Zauważyłem dwie rzeczy:
- nieco przegrzany wydech (patrz zdjęcie), dwie rury fioletowe i dwie żółte - podobno kwestia wcześniejszego rozregulowania gaźników (tak twierdził sprzedający),
- podczas puszczenia kierownicy przy prędkościach rzędu 40-60km z początku było ok, a po chwili kierownica zaczynała delikatnie skręcać w lewo i w prawo, a z każdym następnym ruchem działo się to coraz szybciej, a jej wychylenie było coraz mocniejsze.

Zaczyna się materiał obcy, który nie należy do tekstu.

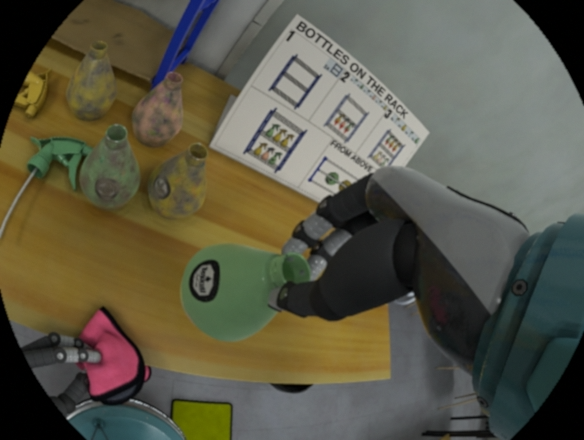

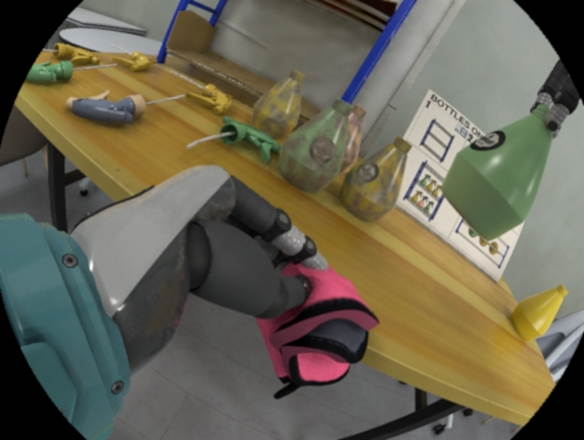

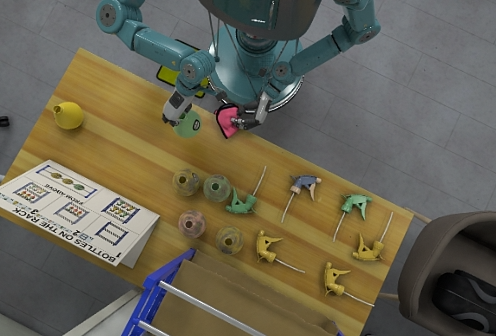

Podczas trzymania rąk na kierownicy nie odczuwałem niczego niepokojącego. Na miejscu sprawdziliśmy ciśnienia w kołach i były ok, tzn. z przodu 2,5, a z tyłu 2,7.

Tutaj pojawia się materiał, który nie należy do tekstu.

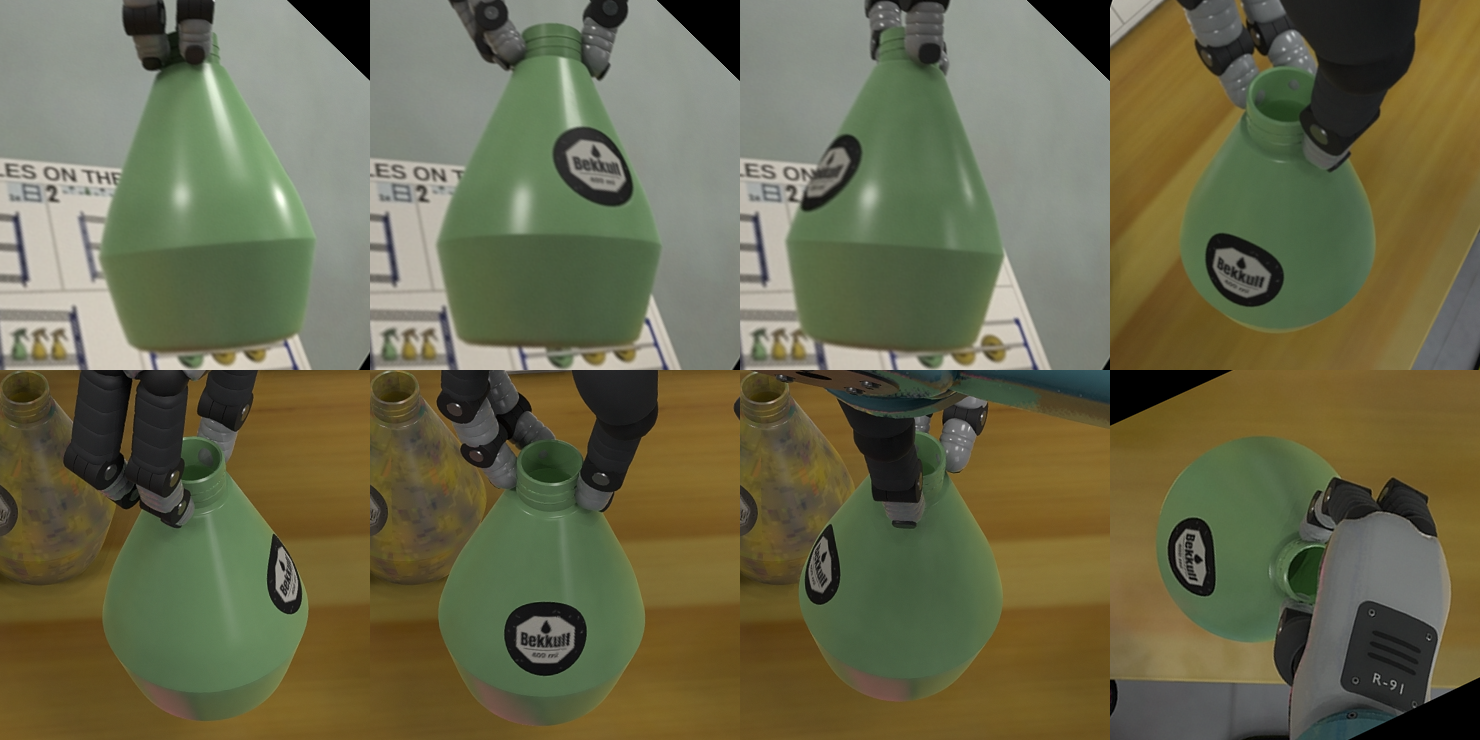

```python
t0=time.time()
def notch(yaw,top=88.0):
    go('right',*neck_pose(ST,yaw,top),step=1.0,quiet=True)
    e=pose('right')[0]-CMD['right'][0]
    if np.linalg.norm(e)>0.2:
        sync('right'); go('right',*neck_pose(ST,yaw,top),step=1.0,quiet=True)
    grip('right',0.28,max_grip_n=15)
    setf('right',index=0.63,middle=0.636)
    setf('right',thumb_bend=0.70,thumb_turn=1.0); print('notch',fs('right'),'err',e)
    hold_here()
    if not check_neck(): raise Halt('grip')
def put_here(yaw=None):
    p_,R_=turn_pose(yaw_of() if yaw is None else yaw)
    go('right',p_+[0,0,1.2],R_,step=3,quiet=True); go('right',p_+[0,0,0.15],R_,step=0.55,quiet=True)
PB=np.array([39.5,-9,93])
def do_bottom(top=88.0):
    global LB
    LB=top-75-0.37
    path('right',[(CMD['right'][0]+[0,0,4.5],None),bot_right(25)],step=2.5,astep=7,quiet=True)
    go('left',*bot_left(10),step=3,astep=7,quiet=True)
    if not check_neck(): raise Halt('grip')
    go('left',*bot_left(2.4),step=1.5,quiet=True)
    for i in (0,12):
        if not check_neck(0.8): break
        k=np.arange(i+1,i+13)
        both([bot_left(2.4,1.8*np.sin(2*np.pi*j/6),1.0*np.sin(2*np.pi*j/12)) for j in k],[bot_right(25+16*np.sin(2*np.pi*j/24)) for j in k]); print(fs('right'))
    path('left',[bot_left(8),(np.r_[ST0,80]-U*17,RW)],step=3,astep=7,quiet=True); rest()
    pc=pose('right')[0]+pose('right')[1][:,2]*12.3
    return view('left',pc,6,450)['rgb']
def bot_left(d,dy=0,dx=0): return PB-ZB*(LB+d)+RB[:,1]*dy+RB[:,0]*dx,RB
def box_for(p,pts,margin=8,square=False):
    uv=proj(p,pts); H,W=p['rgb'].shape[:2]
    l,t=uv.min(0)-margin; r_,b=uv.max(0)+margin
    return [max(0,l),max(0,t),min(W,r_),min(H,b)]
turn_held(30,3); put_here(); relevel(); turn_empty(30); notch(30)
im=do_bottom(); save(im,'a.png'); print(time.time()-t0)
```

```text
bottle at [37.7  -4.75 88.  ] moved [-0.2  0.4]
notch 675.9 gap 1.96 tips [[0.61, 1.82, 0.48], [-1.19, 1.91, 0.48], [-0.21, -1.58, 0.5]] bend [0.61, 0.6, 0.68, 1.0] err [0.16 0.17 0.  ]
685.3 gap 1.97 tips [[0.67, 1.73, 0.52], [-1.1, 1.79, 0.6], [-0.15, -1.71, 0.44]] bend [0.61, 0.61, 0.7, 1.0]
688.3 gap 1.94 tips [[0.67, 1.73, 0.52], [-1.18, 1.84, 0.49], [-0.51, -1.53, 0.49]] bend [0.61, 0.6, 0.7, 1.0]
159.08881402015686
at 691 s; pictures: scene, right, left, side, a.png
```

Pytanie mam do Was takie: jaka jest Wasza opinia dot. przegrzanych wydechów oraz problemu z kierownicą? Może na zdjęciach zauważycie coś jeszcze. Dzięki.

Obrazek ObrazekObrazek
woder
Nowicjusz
 
Posty: 18
Dołączył(a): So cze 21, 2014 7:12 pm

Re: CBF 600s 2004

Postprzez Polbaj » So cze 21, 2014 11:25 pm

Witaj.
Wydechy w tym egzemplarzu jak na moje oko są świeżo wypucowane. Moje po czyszczeniu Autosolem i przejechaniu 300 km wyglądały identycznie. Zachowanie kierownicy, które opisujesz jest jak najbardziej normalne dla CBF z kufrem a ta mam kufer. Bardziej przyjrzał bym się tarczom hamulcowym czy nie maja rantu, ramie, czy prosta kołom, łożyskom w kołach, w główce ramy..... koniecznie poczytaj tu... http://www.hoonda.pl/viewtopic.php?f=35&t=1112&hilit=poradnik
Sprzęt jest mocno wypucowany/malowany a to u mnie budzi podejrzenia choć nie oznacza z góry padliny. Na zdjęciach wygląda ok. ana prawym deklu silnika ślady po jakiejś wywrotce ...może parkingowej. Jak zwykle zalecam zimną krew i chłodną głowę przy oględzinach.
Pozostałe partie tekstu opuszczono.